Данте и философия - Этьен Жильсон
Шрифт:
Интервал:
Закладка:
Вопрос о чистоте подобных эмоций не принадлежит к области истории, но в философии его решение найдено давно. Да, они чисты, поскольку не предают своей сущности, и ровно в той мере, в какой остаются ей верны. Несчастье в том, что эти чувства испытывает человек, и заданная мера редко выдерживается вполне. Большинству людей благоразумие помогает гасить подобные эмоции; если взять философа, то Платон в своем «Пире» высказывается весьма решительно по поводу того, какими средствами их можно привести к состоянию чистоты и там удержать. Но есть две категории людей, для которых искупление чувств совершается как бы само собой: это святые, видящие во всякой красоте отблеск божественной красоты, и художники, которые воплощают эти чувства в своих творениях, создавая им соразмерное тело, где они могут выразиться и выжить.
Данте не был святым, но он был христианским художником удивительной мощи. Поняв, что любые попытки заменить Беатриче другими ведут его лишь к бесчестью, он именно как христианин и как художник, вместе и нераздельно, в едином акте творения и спасения, спас и свое творчество, и свою душу. Для него никогда не было и никогда не будет другой Беатриче; и если она умерла, то нужно, воспев ее такой, какой она была некогда, восхвалить теперь ту Беатриче в небесной славе, какой она стала. Прославлять Беатриче и любить ее – разве для Данте это не одно и то же? Но любить и прославлять блаженную невозможно, не любя и не прославляя в то же время источник ее блаженства. И как можно любить ее, не желая самому причаститься к этому блаженству? Чтобы вырваться оттуда, где сочиняются сонеты к Форезе Донати, у Данте было лишь одно средство: вернуться к Беатриче.
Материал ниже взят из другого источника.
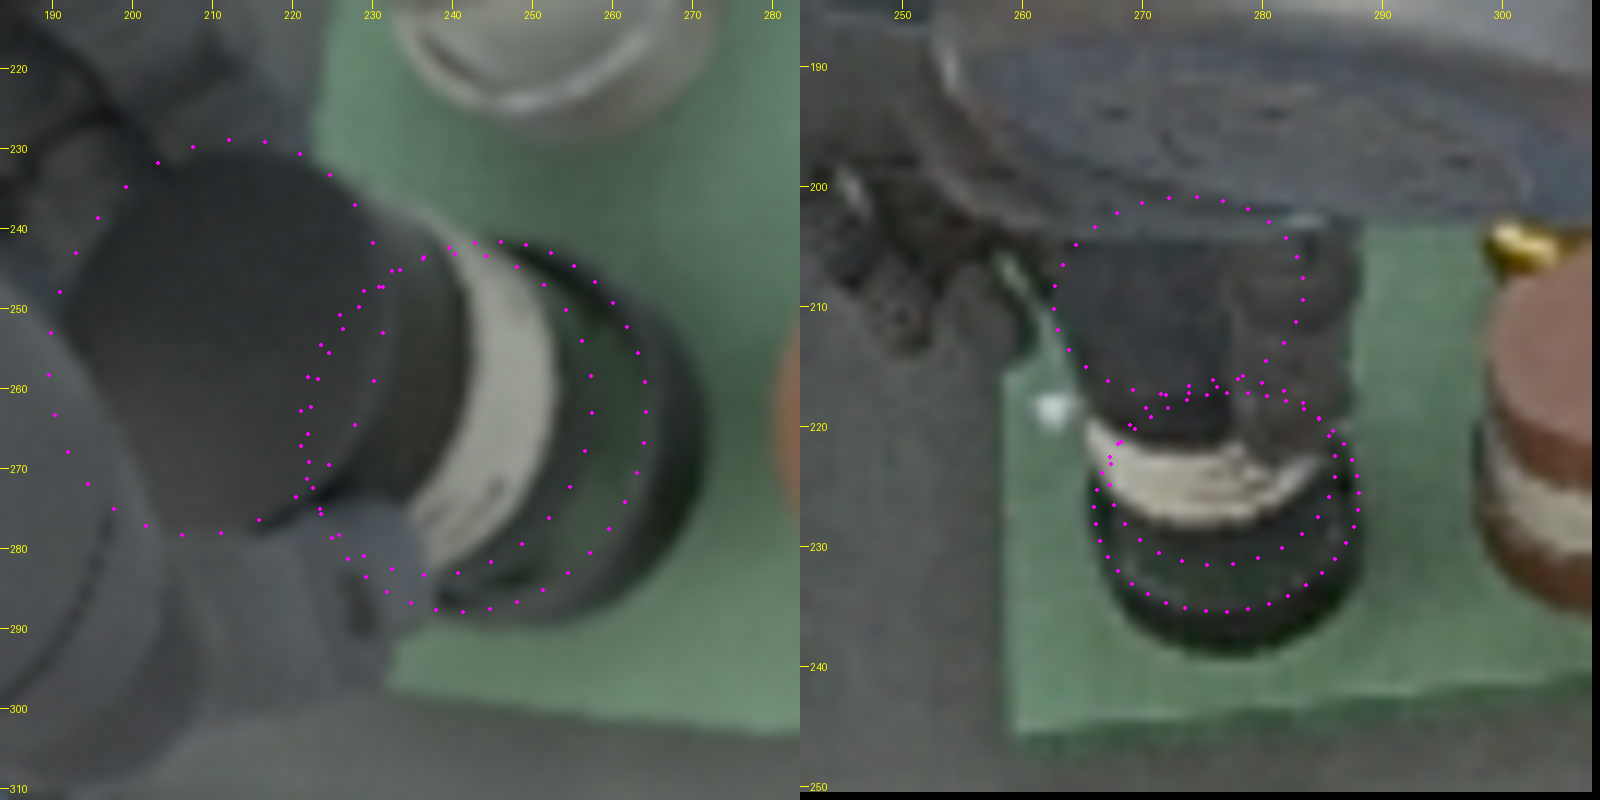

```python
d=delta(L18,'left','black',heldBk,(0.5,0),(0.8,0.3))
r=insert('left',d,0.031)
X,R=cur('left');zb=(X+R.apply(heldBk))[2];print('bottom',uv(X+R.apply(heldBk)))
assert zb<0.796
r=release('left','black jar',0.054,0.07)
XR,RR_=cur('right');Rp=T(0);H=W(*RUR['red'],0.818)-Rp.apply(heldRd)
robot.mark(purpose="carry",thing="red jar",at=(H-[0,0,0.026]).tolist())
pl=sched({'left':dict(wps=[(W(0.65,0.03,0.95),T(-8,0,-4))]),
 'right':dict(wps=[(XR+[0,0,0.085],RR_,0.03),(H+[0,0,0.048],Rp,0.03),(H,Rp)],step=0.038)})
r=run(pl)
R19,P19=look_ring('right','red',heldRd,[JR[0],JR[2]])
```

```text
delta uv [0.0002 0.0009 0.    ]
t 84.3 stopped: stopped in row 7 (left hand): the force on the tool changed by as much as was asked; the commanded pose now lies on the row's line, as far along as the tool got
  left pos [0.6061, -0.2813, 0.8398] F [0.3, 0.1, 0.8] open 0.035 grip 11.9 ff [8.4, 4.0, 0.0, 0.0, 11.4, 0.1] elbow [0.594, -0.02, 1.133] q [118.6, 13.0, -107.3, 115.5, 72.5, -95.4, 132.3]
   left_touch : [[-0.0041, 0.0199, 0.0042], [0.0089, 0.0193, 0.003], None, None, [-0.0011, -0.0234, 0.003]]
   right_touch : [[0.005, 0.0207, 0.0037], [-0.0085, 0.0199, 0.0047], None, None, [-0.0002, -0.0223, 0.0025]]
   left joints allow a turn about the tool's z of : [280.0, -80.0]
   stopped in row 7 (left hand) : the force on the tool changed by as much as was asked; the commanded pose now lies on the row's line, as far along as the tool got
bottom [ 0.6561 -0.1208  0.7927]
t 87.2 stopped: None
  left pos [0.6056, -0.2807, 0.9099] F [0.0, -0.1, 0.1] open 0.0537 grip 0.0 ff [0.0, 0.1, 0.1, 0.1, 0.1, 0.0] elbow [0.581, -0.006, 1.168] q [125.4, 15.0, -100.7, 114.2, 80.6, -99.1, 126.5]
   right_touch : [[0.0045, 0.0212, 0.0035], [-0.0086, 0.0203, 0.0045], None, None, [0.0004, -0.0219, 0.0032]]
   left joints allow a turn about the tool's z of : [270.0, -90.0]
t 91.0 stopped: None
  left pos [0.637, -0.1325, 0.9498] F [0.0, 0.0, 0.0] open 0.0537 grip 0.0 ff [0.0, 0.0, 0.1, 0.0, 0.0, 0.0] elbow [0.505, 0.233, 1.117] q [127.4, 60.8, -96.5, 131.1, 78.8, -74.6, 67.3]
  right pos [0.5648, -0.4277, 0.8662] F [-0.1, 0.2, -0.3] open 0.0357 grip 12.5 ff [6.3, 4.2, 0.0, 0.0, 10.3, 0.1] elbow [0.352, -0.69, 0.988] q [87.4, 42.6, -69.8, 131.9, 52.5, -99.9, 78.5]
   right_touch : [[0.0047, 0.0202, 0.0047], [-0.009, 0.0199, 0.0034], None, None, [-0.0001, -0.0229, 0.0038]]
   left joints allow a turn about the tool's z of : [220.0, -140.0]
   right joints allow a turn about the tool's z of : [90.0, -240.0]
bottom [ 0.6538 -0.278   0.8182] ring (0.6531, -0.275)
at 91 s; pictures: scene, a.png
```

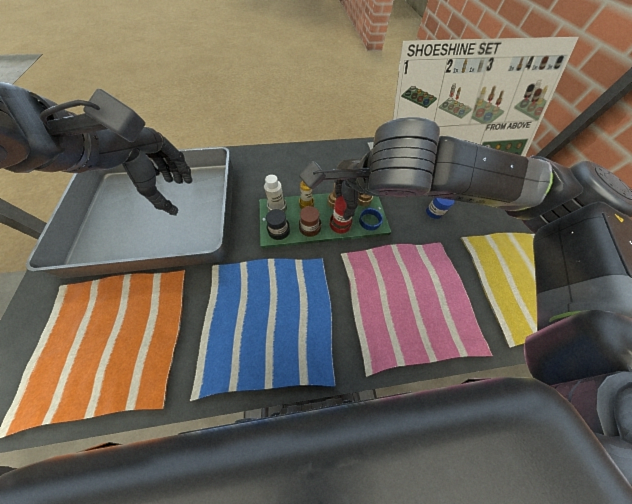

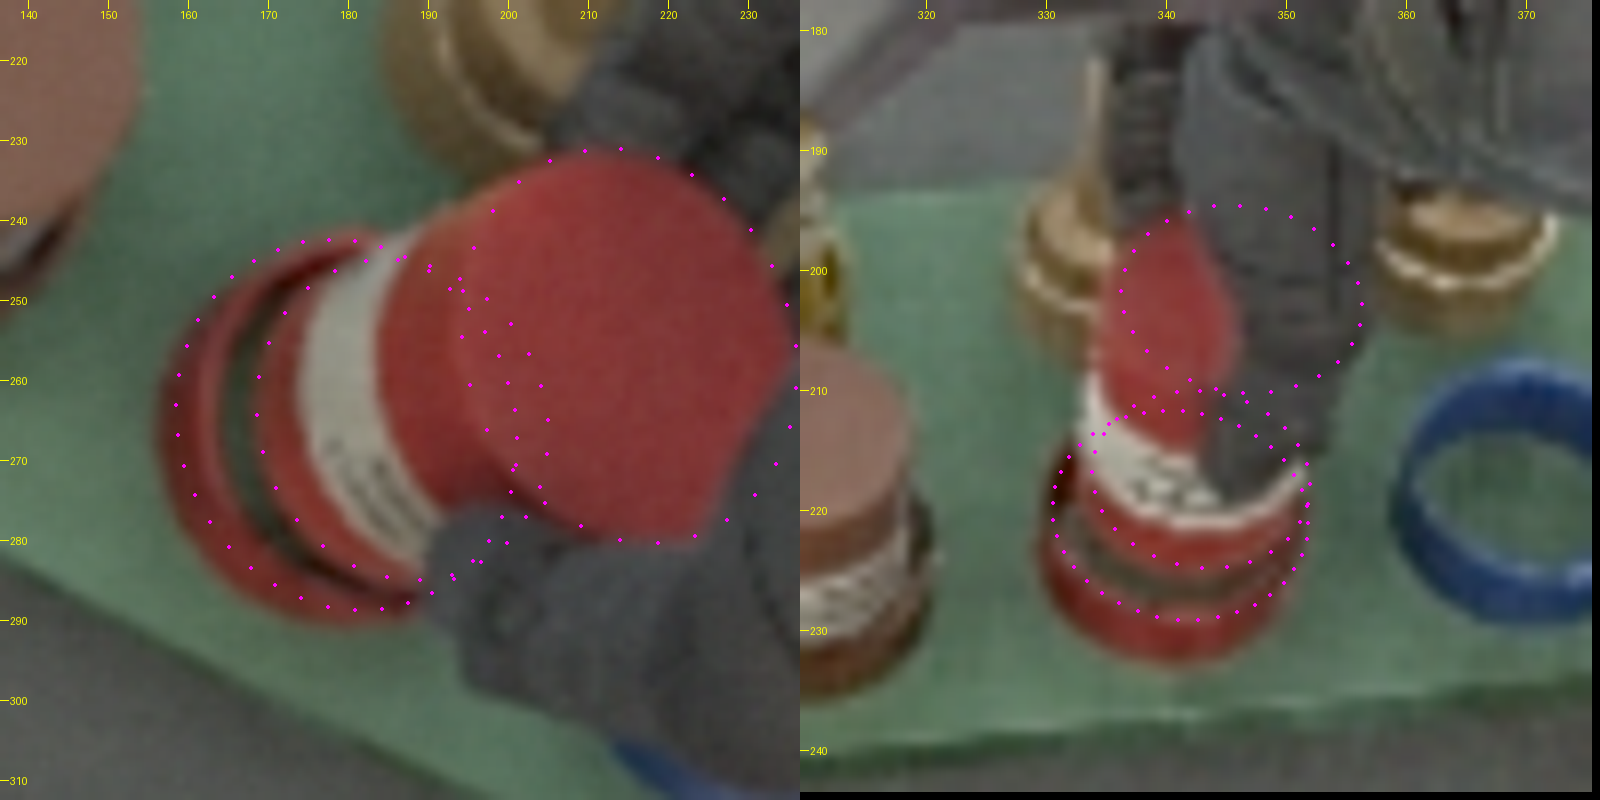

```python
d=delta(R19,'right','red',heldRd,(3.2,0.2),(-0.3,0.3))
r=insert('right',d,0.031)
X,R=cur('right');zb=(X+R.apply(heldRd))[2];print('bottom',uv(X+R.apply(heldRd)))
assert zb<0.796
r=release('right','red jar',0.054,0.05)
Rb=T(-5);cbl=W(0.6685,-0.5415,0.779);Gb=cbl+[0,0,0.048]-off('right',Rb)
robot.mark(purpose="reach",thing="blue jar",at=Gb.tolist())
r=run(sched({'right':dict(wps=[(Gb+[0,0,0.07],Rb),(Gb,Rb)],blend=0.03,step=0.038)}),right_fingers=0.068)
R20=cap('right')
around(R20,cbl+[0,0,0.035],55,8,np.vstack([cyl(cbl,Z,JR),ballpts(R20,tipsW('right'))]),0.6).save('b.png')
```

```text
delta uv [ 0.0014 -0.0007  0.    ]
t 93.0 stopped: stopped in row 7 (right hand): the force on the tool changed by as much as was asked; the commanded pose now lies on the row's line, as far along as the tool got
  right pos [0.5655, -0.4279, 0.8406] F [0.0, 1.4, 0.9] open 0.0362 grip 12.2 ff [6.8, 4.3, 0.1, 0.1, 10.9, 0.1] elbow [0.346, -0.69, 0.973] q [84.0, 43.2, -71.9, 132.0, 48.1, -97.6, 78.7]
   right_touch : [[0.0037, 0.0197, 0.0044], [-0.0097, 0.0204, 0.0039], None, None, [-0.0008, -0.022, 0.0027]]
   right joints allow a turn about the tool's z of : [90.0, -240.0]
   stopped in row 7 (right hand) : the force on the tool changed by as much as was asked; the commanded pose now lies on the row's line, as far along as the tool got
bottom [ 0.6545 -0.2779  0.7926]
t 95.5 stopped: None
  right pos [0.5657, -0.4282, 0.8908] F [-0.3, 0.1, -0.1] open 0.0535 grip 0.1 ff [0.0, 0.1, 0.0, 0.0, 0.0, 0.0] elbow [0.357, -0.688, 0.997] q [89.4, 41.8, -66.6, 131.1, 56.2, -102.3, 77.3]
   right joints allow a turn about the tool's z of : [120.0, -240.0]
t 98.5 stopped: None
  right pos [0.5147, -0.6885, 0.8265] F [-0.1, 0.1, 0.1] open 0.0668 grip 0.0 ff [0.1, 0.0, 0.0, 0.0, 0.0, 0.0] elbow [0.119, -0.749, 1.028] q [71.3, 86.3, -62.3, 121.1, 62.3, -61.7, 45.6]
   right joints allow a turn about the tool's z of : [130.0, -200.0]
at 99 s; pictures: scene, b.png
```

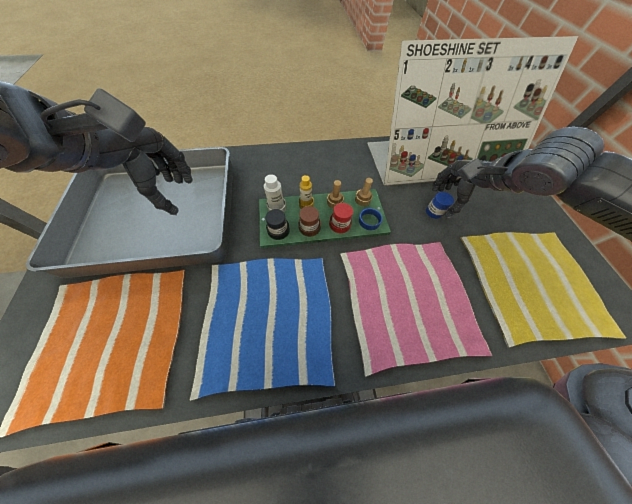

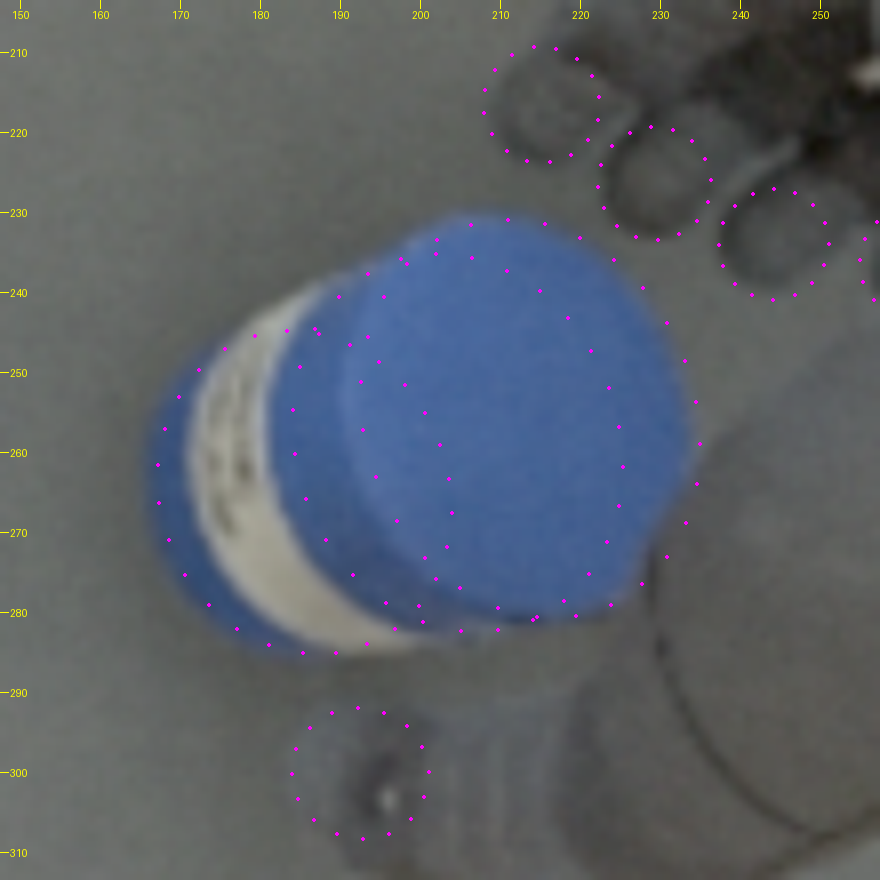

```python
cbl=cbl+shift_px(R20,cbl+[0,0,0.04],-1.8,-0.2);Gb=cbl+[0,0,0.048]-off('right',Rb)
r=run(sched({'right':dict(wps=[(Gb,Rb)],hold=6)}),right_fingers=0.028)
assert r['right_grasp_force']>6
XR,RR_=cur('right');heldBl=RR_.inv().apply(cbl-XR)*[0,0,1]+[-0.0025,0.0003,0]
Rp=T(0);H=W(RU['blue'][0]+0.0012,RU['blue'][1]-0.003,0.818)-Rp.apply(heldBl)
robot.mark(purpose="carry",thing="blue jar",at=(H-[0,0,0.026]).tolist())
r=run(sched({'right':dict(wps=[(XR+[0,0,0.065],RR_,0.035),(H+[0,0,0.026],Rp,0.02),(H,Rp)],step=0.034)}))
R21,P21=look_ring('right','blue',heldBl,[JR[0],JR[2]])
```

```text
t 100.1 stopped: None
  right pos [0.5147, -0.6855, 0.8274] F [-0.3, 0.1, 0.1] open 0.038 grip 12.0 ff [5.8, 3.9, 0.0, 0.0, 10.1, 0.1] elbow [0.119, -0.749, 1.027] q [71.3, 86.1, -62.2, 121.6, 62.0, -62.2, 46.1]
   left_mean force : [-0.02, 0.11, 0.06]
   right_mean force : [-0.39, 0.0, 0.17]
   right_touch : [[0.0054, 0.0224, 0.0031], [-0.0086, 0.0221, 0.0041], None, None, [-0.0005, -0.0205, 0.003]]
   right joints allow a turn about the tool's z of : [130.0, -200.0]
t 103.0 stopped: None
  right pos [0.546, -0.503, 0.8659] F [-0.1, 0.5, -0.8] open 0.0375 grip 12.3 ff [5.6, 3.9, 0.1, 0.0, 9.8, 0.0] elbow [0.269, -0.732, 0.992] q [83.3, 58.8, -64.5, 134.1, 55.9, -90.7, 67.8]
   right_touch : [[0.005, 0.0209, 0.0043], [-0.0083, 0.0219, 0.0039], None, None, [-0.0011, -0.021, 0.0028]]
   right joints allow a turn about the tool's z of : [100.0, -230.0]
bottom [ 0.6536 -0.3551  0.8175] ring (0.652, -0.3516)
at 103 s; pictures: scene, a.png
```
Его муза стала блаженной – значит, он должен воспевать блаженную; любимая женщина поэта стала блаженной – значит, отныне он должен любить ее как блаженную. Именно так и поступает Данте, и само существование «Божественной комедии» служит тому подтверждением. Многих интерпретаторов удерживает от признания этой очевидности то обстоятельство, что им кажется невероятным подобное преображение реального существа – даже в воображении поэта. Коль скоро они не хотят поверить самому Данте, мало надежд заставить их это понять; но можно хотя бы попытаться.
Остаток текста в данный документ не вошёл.